Wenn Sie mit Ihrem Pkw einen Unfall verursachen, kommt zunächst einmal Ihre Kfz-Haftpflichtversicherung für den Schaden auf. Liegt jedoch ein Fall von § 142 StGB (unerlaubtes Entfernen vom Unfallort) vor, versucht die Versicherung häufig im Nachgang, den Versicherungsnehmer in Regress zu nehmen. Sie begründet das mit Verweis auf § 28 VVG (Verletzung einer vertraglichen Obliegenheit).

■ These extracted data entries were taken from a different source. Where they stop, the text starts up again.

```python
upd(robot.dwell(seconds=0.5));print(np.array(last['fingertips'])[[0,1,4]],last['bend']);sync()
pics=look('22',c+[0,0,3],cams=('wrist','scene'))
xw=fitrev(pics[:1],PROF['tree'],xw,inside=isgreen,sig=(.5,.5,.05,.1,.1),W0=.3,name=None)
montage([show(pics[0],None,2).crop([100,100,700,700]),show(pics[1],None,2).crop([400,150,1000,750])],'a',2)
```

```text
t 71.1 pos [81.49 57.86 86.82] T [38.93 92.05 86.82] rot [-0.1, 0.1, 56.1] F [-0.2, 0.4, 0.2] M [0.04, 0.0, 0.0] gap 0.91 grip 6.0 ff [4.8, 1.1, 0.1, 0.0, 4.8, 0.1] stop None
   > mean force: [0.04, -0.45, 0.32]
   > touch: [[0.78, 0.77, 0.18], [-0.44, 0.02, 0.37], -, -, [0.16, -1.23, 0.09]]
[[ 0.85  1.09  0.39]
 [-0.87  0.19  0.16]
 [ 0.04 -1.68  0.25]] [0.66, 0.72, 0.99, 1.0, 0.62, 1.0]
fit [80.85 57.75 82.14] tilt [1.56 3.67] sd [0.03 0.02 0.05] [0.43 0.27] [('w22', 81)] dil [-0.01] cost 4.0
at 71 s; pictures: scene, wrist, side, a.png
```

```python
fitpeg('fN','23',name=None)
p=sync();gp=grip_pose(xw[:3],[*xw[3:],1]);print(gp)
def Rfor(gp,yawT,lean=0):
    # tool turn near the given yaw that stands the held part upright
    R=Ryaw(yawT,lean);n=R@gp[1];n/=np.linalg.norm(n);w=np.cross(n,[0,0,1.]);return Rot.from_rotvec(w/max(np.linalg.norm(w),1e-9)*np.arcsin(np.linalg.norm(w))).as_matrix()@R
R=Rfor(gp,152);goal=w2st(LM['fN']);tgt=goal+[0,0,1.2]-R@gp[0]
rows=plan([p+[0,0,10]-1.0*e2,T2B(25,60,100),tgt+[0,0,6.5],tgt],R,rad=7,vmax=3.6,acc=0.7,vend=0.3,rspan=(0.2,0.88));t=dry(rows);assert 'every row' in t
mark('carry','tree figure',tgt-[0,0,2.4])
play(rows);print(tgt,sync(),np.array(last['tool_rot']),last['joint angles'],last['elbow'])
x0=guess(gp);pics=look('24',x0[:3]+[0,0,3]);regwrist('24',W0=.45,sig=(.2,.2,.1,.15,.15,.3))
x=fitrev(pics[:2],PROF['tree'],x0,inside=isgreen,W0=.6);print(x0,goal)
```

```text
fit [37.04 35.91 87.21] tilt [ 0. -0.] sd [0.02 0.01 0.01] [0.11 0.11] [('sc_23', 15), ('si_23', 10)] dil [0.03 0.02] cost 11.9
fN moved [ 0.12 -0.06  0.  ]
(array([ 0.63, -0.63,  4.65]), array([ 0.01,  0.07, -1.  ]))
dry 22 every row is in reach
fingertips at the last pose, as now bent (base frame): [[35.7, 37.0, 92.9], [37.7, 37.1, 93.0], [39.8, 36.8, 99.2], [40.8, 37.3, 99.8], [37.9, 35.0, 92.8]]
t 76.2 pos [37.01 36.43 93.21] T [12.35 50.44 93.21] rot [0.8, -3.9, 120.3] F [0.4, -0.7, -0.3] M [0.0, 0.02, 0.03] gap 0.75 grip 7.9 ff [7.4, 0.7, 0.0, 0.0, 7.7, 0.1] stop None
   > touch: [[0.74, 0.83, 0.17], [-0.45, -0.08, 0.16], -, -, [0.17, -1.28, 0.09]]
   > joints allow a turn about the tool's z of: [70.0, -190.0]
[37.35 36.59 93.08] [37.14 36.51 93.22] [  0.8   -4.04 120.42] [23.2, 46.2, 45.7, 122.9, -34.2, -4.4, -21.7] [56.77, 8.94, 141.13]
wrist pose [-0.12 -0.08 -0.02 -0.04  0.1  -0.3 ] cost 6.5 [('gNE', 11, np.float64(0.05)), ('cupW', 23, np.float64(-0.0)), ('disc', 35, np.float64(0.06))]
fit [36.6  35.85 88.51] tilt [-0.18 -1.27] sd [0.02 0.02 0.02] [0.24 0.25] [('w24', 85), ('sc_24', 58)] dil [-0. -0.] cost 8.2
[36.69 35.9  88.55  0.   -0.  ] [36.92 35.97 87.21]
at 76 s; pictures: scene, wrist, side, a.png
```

Kausalitätsgegenbeweis - der Rettungsanker 

Der Versicherer kann allerdings keine Leistungsbeschränkung vornehmen, wenn der Versicherungsnehmer nachweist, dass die Pflichtverletzung weder für die Feststellung des Versicherungsfalls noch für das Ob und den Umfang der Leistungspflicht ursächlich war. Man spricht vom sogenannten Kausalitätsgegenbeweis (§ 28 Abs. 3 S. 1 VVG). Vielmehr muss der Versicherer konkret darlegen, dass ihm durch das Verhalten des Versicherungsnehmers Nachteile entstanden sind.

Zum Sachverhalt 

Die Versicherungsnehmerin hatte ein parkendes Auto beschädigt. Das gegen sie eingeleitete Strafverfahren wegen unerlaubten Entfernens vom Unfallort wurde gemäß § 153a StPO (Absehen von der Verfolgung unter Auflagen und Weisungen) eingestellt. Die Kfz-Haftpflichtversicherung regulierte gegenüber der Geschädigten Reparaturkosten in Höhe von ca. 4500 €. Im Anschluss wollte sie die Versicherungsnehmerin in Regress nehmen und erhob Klage in Höhe von 2500 €.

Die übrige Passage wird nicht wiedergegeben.